Принудительное объединение немецкого бизнеса в картели почти завершено. Картели полностью признаны. Они осуществляют публичные политические функции, но однако освобождены от принципа политического руководства и остаются под контролем своих собственных участников. Статистические данные роста числа картелей ничего не означают. Между началом войны «и декабрем 1940 г. было создано двадцать новых картелей, и от двадцати до тридцати было распущено».[603]
Эти данные бессмысленны, потому что они не принимают во внимание модернизацию системы картелей, включение более мелких картелей в более крупные, увеличение размеров из-за включения Судетской области, Австрии, и Протектората. Хотя число картелей не очень увеличилось, масштабы деятельности этих картелей стали более грандиозными.Кто же все-таки управляет картелями? Являются ли картели демократическими организациями в одинаковой мере влиятельных бизнесменов? Конечно же нет. Они в большей мере являются демократической маской, которую индустриальные магнаты используют, чтобы скрыть свои деспотичные полномочия. За могущественным движением картелей имеется еще более могущественная тенденция к централизации, которая достигла такого масштаба, о котором раньше и не мечтали. Структура картеля является не демократической, но деспотической. Решения картеля принимаются большинством квот, а не голосов. В угольном синдикате Верхней Силезии, например,[604]
100 000 тонн продукции дают один голос. Производство в 1928 г. составляло 26 000 000 тонн, разделенных между четырьмя заводами, каждый из которых производил от четырех до пяти миллионов тонн, пятью заводами, каждый из которых производил от одного до двух миллионов, и одним предприятием, производившим 200 000 тонн. Из 260 голосов поэтому только четыре крупных завода располагали приблизительно 18о голосами. И это ни в коей мере не чрезвычайный случай.[605]Процесс монополизации стимулировался большим количеством факторов. Исследование структурных изменений, кажется, показывает, что едва ли есть такая экономическая мера, которая в конечном счете не способствует концентрации и централизации.

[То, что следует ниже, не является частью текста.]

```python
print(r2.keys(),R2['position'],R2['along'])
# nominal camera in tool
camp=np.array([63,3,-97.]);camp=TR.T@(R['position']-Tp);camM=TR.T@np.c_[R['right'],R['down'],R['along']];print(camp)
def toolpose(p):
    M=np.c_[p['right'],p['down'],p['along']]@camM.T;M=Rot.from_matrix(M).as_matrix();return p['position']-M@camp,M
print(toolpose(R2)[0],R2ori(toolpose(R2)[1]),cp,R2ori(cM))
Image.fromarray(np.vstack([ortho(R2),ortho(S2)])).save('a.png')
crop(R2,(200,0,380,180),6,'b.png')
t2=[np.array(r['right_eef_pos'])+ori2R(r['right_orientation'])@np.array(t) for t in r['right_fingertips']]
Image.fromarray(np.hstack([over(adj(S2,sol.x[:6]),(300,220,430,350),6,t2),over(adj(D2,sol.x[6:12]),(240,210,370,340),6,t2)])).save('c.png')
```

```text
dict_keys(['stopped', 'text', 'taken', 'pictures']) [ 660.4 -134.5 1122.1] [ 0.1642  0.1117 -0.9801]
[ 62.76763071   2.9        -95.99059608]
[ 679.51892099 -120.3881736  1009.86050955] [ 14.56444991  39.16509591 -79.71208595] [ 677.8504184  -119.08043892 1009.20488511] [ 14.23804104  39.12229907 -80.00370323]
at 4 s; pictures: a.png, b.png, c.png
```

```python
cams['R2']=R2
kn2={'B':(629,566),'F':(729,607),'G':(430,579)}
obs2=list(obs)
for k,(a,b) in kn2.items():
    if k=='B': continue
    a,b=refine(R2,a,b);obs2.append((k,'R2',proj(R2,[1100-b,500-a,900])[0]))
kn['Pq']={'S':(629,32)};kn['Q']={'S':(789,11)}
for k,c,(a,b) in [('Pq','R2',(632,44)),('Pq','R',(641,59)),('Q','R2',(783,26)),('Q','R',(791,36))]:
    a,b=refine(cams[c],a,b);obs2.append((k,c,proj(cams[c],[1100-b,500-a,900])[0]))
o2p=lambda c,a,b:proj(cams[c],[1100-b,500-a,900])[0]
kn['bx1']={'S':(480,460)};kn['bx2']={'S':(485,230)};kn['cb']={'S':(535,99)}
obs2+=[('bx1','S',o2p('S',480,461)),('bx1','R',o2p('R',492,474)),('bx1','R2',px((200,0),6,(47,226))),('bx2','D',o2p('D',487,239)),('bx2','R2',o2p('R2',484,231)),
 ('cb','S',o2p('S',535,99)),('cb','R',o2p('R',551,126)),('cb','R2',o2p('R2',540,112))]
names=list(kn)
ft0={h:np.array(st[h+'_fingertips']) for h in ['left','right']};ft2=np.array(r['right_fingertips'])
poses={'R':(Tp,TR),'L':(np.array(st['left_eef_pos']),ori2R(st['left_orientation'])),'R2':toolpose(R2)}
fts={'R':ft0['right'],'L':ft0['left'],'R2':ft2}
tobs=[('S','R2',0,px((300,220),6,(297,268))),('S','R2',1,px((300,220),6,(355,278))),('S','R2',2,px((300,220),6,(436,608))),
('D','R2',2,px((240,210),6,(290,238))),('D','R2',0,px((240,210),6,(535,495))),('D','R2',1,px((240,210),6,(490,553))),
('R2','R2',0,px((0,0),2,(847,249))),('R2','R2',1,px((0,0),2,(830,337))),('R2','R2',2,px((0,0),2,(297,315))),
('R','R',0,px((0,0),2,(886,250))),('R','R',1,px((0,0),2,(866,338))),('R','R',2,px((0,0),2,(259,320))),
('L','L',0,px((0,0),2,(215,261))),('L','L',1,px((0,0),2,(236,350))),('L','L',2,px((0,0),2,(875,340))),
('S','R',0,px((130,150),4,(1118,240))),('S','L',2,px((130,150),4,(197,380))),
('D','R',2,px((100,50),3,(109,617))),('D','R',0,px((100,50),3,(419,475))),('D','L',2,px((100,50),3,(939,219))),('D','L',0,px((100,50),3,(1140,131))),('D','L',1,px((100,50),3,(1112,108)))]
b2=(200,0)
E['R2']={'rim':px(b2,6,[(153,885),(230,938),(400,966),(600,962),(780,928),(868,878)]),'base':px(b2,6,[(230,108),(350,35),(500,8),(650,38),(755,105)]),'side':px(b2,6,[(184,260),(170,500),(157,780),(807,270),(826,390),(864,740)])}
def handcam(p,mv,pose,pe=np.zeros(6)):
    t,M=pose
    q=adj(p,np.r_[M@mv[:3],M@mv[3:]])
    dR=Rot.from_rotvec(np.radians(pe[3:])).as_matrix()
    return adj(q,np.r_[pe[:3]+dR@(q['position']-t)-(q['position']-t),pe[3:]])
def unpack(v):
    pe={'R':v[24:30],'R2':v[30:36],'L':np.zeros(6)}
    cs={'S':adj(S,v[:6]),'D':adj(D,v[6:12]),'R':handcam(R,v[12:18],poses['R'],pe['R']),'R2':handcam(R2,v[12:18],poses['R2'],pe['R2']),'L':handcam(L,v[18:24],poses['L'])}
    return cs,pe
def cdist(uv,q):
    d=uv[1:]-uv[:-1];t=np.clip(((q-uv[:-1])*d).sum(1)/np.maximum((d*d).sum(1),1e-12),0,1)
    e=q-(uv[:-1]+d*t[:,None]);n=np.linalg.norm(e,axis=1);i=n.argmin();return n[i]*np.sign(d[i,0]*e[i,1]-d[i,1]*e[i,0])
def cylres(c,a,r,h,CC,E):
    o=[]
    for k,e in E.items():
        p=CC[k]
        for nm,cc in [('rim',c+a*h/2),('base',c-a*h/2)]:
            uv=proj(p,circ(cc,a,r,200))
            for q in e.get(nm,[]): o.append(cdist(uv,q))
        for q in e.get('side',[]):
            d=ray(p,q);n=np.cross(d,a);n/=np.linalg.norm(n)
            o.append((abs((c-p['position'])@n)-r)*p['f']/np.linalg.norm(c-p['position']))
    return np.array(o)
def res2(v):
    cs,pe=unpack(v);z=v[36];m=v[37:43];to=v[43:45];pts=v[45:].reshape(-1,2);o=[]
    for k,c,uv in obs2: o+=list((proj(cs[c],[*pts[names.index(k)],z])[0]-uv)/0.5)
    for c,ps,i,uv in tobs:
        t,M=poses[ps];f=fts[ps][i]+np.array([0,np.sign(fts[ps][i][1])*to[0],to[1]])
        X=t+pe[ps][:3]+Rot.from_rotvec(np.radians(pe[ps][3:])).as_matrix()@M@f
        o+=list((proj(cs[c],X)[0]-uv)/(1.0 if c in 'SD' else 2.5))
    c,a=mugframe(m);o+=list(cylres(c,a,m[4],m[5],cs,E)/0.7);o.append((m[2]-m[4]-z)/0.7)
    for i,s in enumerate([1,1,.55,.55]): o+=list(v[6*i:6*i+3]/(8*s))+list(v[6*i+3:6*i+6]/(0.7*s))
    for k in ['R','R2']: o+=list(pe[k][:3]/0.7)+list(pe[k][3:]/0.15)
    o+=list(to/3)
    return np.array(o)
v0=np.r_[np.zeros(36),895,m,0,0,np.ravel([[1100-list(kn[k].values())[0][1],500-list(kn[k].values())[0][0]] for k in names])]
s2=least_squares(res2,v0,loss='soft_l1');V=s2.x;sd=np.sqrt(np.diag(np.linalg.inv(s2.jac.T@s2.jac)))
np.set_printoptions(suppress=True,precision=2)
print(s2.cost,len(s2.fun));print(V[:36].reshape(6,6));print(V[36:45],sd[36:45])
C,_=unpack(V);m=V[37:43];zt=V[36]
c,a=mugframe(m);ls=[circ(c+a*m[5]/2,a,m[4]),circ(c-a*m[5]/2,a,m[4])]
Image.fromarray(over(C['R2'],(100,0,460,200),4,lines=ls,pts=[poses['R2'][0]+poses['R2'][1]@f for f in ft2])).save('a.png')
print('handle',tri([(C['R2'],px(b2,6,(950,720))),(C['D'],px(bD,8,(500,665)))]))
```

В частности, следующие факторы совершенно необходимы в этом гигантском процессе: отчуждение еврейской собственности в пользу арийцев; германизация; технический прогресс; искоренение бизнесменов малого и среднего масштаба; и корпоративная структура. Кроме этих факторов, каждый из которых будет обсуждаться, бюрократической структуре государства и бизнеса при недостатке ресурсов внутренне присуща тенденция к поддержке крупного бизнеса и разрушению мелкого. Государственная бюрократия предпочитает иметь дело с одним большим бизнесом или с несколькими крупными корпорациями вместо сотен мелких и средних фирм, которые имеют множество расходящихся интересов. Если должна быть установлена система приоритетов, если сырье должно выделяться, то крупные корпорации будут неизбежно жить лучше, чем мелкие предприятия, а «смешанные» объединения, у которых есть их собственная сырьевая база, лучше, чем «чистые». Очевидно, более важно обеспечить поставки крупной корпорации, нанимающей тысячи рабочих, чем сохранять небольшое фабричное управление.
Эта тенденция будет характеризоваться еще более тесными отношениями между бизнесом и государством при условии, что, как в случае Германии, крупный бизнес управляет картелями и группами.
Роль отчуждения еврейской собственности в пользу арийцев уже была упомянута. Национал-социалистические наблюдатели признают, что приобретение еврейской собственности играло значительную роль в расширении промышленных объединений, и что в текстильной промышленности, например, оно даже дало начало новым промышленным объединениям.[606]
Бенефициариями еврейских отраслей промышленности были, без исключения, самые влиятельные промышленники: Отто Вольф,[607] Фридрих Флик,[608]и Маннесман.[609] Прибыль, которая таким образом накапливалась новыми владельцами, явно доходила до небес. Пришлось даже издать специальное распоряжение о налогообложении прибыли, полученной в результате отчуждения еврейской собственности в пользу арийцев. Но это распоряжение, кажется, не имело серьезных последствий. Специальное постановление министра финансов от 6 февраля 1941 г. требовало имеющего обратную силу налогообложения для «особых случаев, чрезвычайно ухудшающих положение дел».[610] Конкретные случаи, в которых прибыль считалась чрезмерной, должны были вновь обнаруживаться налоговыми властями, но постановление явным образом запрещало повторное обращение к общей проблеме прибыли, полученной от отчуждения еврейской собственности в пользу арийцев.